Question for Dr. Mike- or anyone really- Is it beneficial or ok to mix vary the accessory type lifts (dumbbell incline flys vs cable incline flys) while keeping the core lifts the same? Example- keep barbell bench press a staple of a chest workout for multiple mesocycles, but vary between dumbbell and cable flys throughout the mesos? Reason being equipment availability, body feeling different week to week (fatigue, injury, etc.). Asking for the beginner/ intermediate stage lifter
It's just fine, the Sam Suleks of the world kinda wing it each session, but have their bread-and-butter template in their mind already each time
Unless there are studies that indicate it I don’t think it’s beneficial. It’s probably a 0-sum game
I have sent requests to RP via the app and support form but I need some help. I'm on a 4 day per week U/L split using the Hypertrophy app. Currently week 3. The app is decreasing my sets on squats, RDLs, split squats and hip thrusts to now one set. At the same time shrugs and wrist curls are increasing to now 5 sets!!! Sorry to spam the YT comments but what's going on?

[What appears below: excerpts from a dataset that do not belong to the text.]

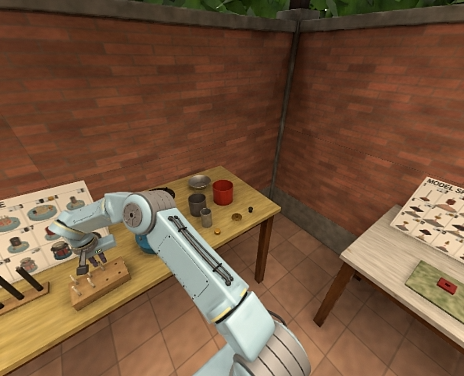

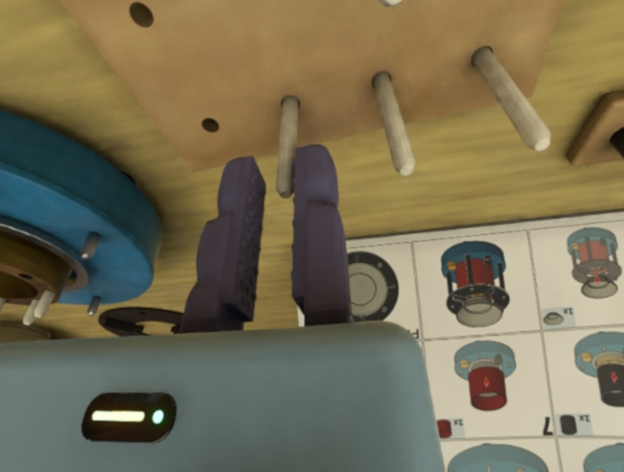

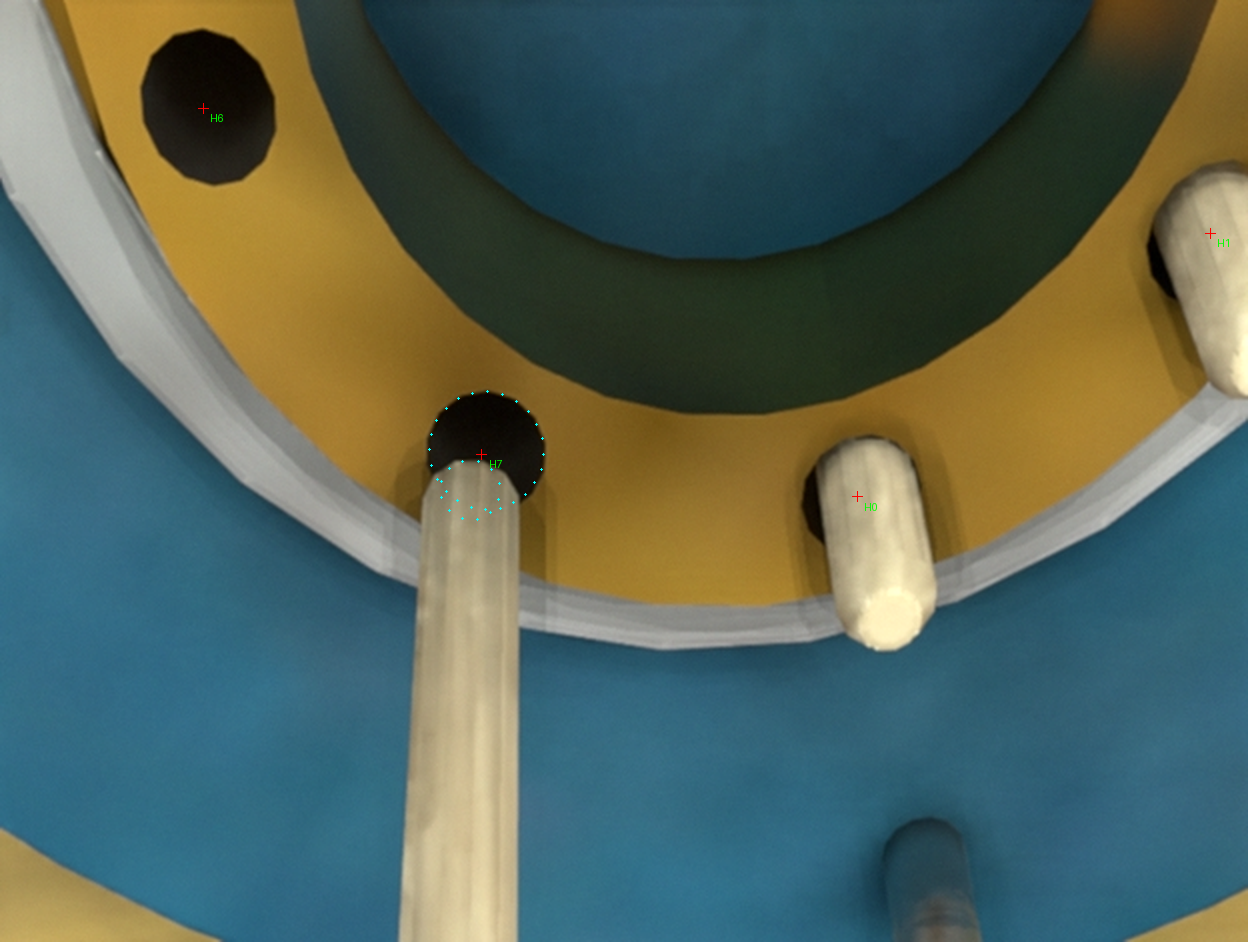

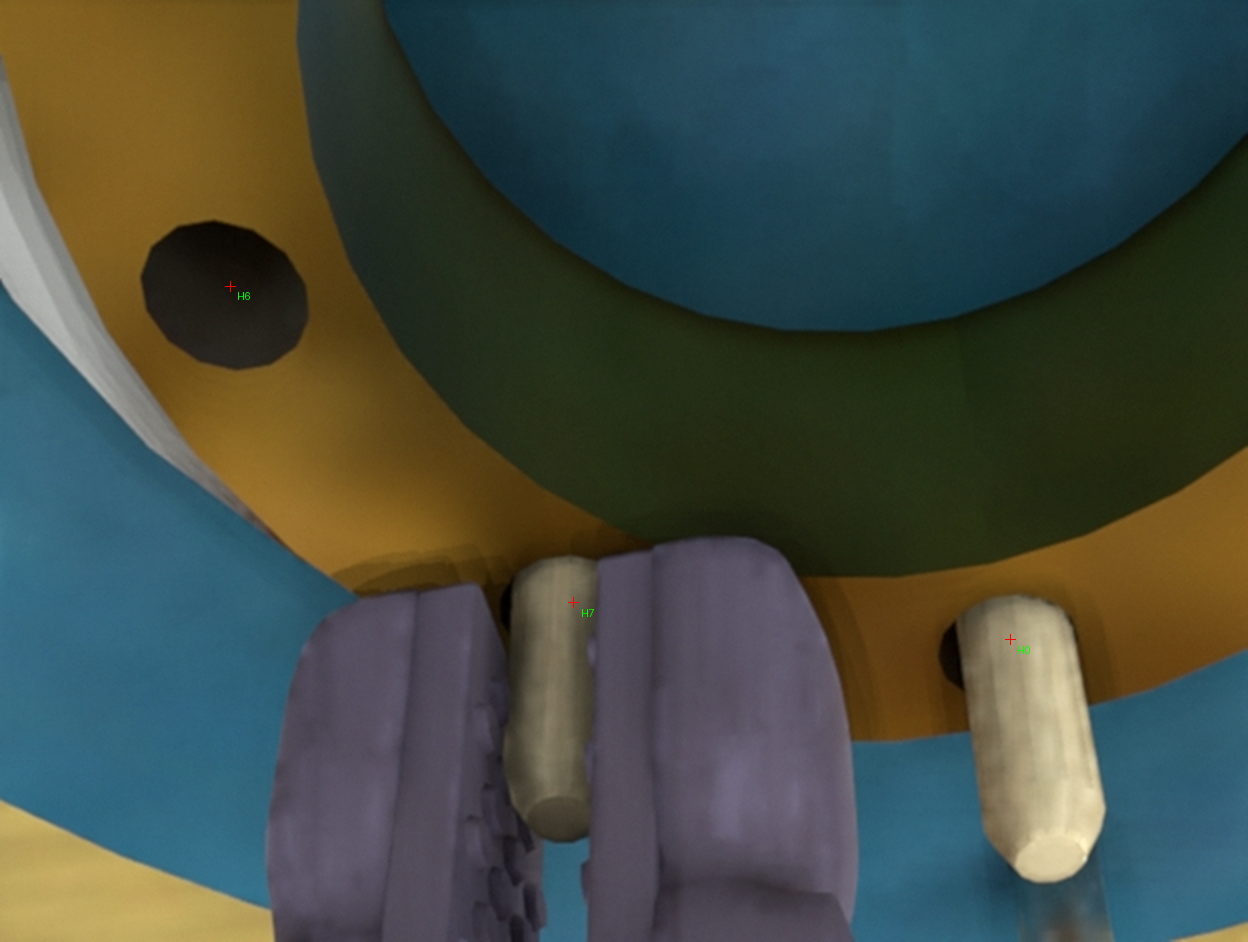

I set them off doing same heavy chain pullups and dips. Got amazing gains and I can train more often , mind muscle increased but sone trainers always walk by and say I should mix it up even though I actually made gains and they didn't. Most ppl just train their nervous system by changing exercises and they're tired , sore , fatigue
Unless there's a specific reason to switch exercises don't. Plateaus, imbalances are valid reasons to change workouts but as long as the weight on the bar increases you're growing. Variation is overrated.
I've seen guys literally do different workouts every single time, there's no way to track progress that way.
We need access to those PPTs
I’m really noticing this with split-squats. Takes months alone to be able to balance/get decent depth at even bodyweight.
Im doing smith split squats for the past month and im still having trouble actually loading my glutes instead of my hips
True. I loathe split-squats, but they absolutely tear me up…..so, gotta get better at them and continue to do them.
Split squats are awesome. I've never tried to do a glute targeted split squat because the quad-centric split squat always tears up my glutes too. Go deep, try get the resting knee to hit the ground.